For a long time, superannuation has been the whale in the room for me. It’s a whale, and not an elephant, because it has a heavy, fluid sort of feeling. A creeping damp which I ignore, but is gradually staining the carpet and washing over my feet. I think, “I’ll deal with it later”, as everything begins to float on the rising sea.
It took a while to realise, I wasn’t quite sure that she was a whale, but then she said: “What am I? Did you guess? I am a fish.” (Croser, Josephine. & Muirhead, David. (2013). Can you guess?. Flinders Park, SA : Era Publications)
Superannuation is such a wet, deep thing that I can’t dive in, and yet I have an intense worry and fear, but I don’t want to think about it at all. My bed is a small ship, bobbing along on an ocean of financial unknowing. Or maybe I won’t have to ever think about it, I could be dead and not ever have to consider it:
“I can’t help but pull the earth around me, to make my bed” (lyrics from Florence + the Machine’s “To Wreck”).
…I’m so embedded in the dirt, grateful to the earth for cradling me. The moisture of this alien thing feels like a threat, making an earthquake in my cocooned stability, my head in the sand. I don’t want to be in the water below the hole dug along the coastline.
We had an aquarium in our bedroom. All my feng shui books said how wrong this was (water affecting money where you sleep), and my energywork mentor said that our black ghost knife fish poorly impacted our money energy. I marvelled as he swam, but I worried that each undulating tremor of his rippling fin reshaped my money landscape like the tides on sand. We moved house and he died in the bathtub. I was sad but also relieved. I wanted to bury him in the garden, but took the coward’s way out with the rubbish. Then the idea of superannuation evolved into a much larger ghost knife fish, into a whale.

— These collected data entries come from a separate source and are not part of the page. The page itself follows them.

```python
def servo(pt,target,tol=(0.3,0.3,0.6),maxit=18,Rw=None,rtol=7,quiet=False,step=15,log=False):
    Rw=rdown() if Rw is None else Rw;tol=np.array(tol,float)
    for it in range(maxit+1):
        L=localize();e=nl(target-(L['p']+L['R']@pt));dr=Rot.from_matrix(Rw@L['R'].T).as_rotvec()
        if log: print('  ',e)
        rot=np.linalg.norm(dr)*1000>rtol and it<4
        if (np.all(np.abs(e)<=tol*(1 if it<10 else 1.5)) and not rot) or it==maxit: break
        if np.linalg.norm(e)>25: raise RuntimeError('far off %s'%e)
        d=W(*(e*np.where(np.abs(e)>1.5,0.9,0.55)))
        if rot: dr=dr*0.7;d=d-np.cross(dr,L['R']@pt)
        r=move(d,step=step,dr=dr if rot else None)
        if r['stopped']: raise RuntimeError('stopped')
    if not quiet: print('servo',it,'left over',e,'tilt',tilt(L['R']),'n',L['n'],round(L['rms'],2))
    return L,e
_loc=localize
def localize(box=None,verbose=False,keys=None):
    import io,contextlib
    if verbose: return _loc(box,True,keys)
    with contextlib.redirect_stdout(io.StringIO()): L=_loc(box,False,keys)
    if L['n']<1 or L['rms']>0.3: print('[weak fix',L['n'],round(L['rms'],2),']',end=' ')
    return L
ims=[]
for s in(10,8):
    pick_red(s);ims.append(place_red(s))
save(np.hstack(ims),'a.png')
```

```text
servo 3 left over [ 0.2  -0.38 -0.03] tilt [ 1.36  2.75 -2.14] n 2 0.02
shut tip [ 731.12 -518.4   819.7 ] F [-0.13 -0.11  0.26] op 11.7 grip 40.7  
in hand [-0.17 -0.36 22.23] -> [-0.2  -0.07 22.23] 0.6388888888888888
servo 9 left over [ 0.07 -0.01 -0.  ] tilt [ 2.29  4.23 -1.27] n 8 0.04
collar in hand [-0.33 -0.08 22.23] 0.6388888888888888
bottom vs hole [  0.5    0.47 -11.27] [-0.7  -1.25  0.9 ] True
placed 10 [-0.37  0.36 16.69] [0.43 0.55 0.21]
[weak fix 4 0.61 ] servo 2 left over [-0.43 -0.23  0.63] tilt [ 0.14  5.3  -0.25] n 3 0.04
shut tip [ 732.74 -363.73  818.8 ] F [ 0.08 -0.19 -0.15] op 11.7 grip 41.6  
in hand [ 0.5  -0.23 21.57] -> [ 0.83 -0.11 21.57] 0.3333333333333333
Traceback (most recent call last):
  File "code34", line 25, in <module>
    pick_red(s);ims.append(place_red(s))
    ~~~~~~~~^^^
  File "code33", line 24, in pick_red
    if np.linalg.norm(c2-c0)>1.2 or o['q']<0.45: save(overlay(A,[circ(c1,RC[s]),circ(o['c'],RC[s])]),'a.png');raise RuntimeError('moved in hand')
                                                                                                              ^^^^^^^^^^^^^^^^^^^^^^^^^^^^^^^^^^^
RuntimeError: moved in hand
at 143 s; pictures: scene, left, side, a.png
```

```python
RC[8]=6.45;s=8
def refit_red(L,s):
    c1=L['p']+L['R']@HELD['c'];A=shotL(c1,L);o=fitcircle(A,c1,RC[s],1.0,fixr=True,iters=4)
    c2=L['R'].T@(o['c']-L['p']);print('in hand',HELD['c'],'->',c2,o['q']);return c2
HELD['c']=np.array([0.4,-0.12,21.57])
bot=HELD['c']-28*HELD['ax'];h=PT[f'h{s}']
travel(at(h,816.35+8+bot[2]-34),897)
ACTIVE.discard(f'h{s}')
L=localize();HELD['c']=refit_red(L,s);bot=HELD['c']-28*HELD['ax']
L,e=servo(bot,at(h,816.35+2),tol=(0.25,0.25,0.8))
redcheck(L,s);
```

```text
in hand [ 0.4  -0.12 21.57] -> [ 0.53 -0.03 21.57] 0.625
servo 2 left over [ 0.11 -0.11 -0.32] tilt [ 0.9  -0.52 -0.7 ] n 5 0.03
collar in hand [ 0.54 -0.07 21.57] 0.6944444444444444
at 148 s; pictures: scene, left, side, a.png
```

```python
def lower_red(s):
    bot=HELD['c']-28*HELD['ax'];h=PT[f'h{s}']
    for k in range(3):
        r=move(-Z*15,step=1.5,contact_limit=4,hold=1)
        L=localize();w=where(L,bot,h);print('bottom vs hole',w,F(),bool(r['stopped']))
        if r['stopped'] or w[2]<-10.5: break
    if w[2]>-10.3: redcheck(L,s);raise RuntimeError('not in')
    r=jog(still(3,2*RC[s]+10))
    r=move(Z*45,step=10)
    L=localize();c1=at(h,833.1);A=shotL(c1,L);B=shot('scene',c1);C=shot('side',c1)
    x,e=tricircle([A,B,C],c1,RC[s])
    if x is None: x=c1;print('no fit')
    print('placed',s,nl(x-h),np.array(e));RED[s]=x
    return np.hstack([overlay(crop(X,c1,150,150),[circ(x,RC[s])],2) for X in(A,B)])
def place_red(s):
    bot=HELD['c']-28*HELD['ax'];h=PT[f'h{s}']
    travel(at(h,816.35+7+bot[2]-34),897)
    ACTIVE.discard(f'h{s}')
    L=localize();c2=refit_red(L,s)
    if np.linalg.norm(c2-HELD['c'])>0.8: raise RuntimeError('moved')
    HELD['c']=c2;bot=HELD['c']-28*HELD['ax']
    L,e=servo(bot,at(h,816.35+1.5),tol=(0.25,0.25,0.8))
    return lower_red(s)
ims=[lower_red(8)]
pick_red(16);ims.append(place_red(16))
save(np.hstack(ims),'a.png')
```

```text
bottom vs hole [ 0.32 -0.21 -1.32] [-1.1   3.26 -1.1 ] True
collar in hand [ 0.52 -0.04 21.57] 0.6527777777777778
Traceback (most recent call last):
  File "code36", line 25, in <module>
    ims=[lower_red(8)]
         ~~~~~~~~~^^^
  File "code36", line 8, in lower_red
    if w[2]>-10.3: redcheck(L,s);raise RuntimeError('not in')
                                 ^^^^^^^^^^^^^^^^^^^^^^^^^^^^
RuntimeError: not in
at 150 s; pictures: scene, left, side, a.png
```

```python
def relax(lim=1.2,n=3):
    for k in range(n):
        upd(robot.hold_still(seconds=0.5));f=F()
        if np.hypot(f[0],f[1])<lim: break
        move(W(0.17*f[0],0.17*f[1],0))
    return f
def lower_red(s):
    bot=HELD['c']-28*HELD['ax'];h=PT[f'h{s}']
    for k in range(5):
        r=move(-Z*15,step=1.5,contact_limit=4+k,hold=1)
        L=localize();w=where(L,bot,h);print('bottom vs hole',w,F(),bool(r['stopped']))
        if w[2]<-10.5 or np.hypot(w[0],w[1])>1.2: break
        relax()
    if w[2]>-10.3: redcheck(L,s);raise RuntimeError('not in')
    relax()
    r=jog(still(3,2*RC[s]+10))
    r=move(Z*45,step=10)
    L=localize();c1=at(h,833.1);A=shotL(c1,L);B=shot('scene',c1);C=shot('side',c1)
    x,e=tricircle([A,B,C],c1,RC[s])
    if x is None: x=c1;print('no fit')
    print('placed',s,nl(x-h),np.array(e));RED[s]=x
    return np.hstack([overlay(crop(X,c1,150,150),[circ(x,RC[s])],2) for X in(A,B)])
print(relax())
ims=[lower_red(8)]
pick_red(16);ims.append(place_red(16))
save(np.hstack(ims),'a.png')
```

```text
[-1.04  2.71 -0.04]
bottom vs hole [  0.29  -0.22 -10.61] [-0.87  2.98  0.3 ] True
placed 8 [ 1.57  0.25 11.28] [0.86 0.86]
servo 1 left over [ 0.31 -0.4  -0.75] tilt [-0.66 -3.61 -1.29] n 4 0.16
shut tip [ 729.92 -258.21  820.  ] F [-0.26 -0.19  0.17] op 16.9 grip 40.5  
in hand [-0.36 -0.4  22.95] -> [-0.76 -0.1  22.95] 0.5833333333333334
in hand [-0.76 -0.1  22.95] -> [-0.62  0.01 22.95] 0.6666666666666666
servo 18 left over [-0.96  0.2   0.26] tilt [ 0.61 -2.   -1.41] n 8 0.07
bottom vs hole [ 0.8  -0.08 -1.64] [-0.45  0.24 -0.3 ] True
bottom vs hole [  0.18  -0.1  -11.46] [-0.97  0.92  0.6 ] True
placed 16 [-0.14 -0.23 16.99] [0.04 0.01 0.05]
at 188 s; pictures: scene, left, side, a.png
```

I brought all this sea-money baggage to the Canberra Library Tribe’s #GLAMRtax event last Thursday. The presenters were a financial planner (Scott Malcolm from Money Mechanics) and an accountant (Jane Hadrill from Hadrill accounting). “Ugh, superannuation,” I said to Scott, demeaning his love for something that he really does find super. Maybe it’s just because I’m aware of my total depth of misunderstanding, I’m treading water and can’t see the edge of the pool. The superannuation whale is a deadness draped on my shoulders, a dragging albatross, the devastation of a wasted and rotting carcass on the beach.
Scott and Jane helped me to realise that superannuation is actually mine (often, 9.5% of salary) – not an extraterrestrial force, but something that is kept for my future. Super can become lost too, like a seahorse following a different current (you can find it too or keep track of it). It’s providence, not punishment. I was so glad to hear good stories and perspectives about money, because I have been underwater about it for so long.
I realised that my golden superwhale was terrible (and terrifying), because I’d trapped her sublime beauty in a SeaWorld globe. From her prism, she had tried to reach me with all the power of the ocean, a salt line on my arms, a flood in the courtyard. I had thought that she was just a weird policy beast, but now I know she’s feathering a nest for the future. I just need keep her healthy, in a nice environment. I’ve lifted the dark, foreboding liquid, and visualised lightness and freedom, an expansive body of water for her to swim freely, flecked with the gold of future funds, attracting abundance.
When I’m an ancient elf living in a woodland cottage, she will dance in the nearby sea, spyhopping and lobtailing as we share our longtail money together. I am grateful to my guardian golden superwhale, for having been patient through all our dark water years and now into the lightness.